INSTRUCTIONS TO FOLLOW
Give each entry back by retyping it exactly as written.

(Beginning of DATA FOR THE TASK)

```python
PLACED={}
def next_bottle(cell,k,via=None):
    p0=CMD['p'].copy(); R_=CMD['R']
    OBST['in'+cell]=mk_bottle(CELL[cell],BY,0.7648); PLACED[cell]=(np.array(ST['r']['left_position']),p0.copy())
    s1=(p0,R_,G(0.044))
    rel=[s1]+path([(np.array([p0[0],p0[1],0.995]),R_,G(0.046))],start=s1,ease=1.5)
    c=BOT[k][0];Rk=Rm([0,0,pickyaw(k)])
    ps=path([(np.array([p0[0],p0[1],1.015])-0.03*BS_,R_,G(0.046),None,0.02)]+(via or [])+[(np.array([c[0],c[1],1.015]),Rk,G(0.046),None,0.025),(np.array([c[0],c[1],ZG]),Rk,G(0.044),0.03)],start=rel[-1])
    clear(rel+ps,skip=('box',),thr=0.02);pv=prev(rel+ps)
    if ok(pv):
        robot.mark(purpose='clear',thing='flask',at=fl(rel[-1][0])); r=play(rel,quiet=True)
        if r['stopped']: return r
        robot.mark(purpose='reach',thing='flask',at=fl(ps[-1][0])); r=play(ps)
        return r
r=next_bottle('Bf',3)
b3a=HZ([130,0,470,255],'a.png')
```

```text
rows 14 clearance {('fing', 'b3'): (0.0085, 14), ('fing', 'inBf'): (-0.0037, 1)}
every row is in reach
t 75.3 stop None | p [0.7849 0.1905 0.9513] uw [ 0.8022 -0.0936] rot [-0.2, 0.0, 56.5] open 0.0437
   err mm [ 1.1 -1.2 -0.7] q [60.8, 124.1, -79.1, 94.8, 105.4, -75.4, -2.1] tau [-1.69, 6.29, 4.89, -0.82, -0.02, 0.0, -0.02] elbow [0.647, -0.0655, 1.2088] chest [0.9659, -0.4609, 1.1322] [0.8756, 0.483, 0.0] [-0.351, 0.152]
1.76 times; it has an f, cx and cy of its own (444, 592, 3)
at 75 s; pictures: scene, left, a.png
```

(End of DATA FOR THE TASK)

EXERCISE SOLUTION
```python
PLACED={}
def next_bottle(cell,k,via=None):
    p0=CMD['p'].copy(); R_=CMD['R']
    OBST['in'+cell]=mk_bottle(CELL[cell],BY,0.7648); PLACED[cell]=(np.array(ST['r']['left_position']),p0.copy())
    s1=(p0,R_,G(0.044))
    rel=[s1]+path([(np.array([p0[0],p0[1],0.995]),R_,G(0.046))],start=s1,ease=1.5)
    c=BOT[k][0];Rk=Rm([0,0,pickyaw(k)])
    ps=path([(np.array([p0[0],p0[1],1.015])-0.03*BS_,R_,G(0.046),None,0.02)]+(via or [])+[(np.array([c[0],c[1],1.015]),Rk,G(0.046),None,0.025),(np.array([c[0],c[1],ZG]),Rk,G(0.044),0.03)],start=rel[-1])
    clear(rel+ps,skip=('box',),thr=0.02);pv=prev(rel+ps)
    if ok(pv):
        robot.mark(purpose='clear',thing='flask',at=fl(rel[-1][0])); r=play(rel,quiet=True)
        if r['stopped']: return r
        robot.mark(purpose='reach',thing='flask',at=fl(ps[-1][0])); r=play(ps)
        return r
r=next_bottle('Bf',3)
b3a=HZ([130,0,470,255],'a.png')
```

```text
rows 14 clearance {('fing', 'b3'): (0.0085, 14), ('fing', 'inBf'): (-0.0037, 1)}
every row is in reach
t 75.3 stop None | p [0.7849 0.1905 0.9513] uw [ 0.8022 -0.0936] rot [-0.2, 0.0, 56.5] open 0.0437
   err mm [ 1.1 -1.2 -0.7] q [60.8, 124.1, -79.1, 94.8, 105.4, -75.4, -2.1] tau [-1.69, 6.29, 4.89, -0.82, -0.02, 0.0, -0.02] elbow [0.647, -0.0655, 1.2088] chest [0.9659, -0.4609, 1.1322] [0.8756, 0.483, 0.0] [-0.351, 0.152]
1.76 times; it has an f, cx and cy of its own (444, 592, 3)
at 75 s; pictures: scene, left, a.png
```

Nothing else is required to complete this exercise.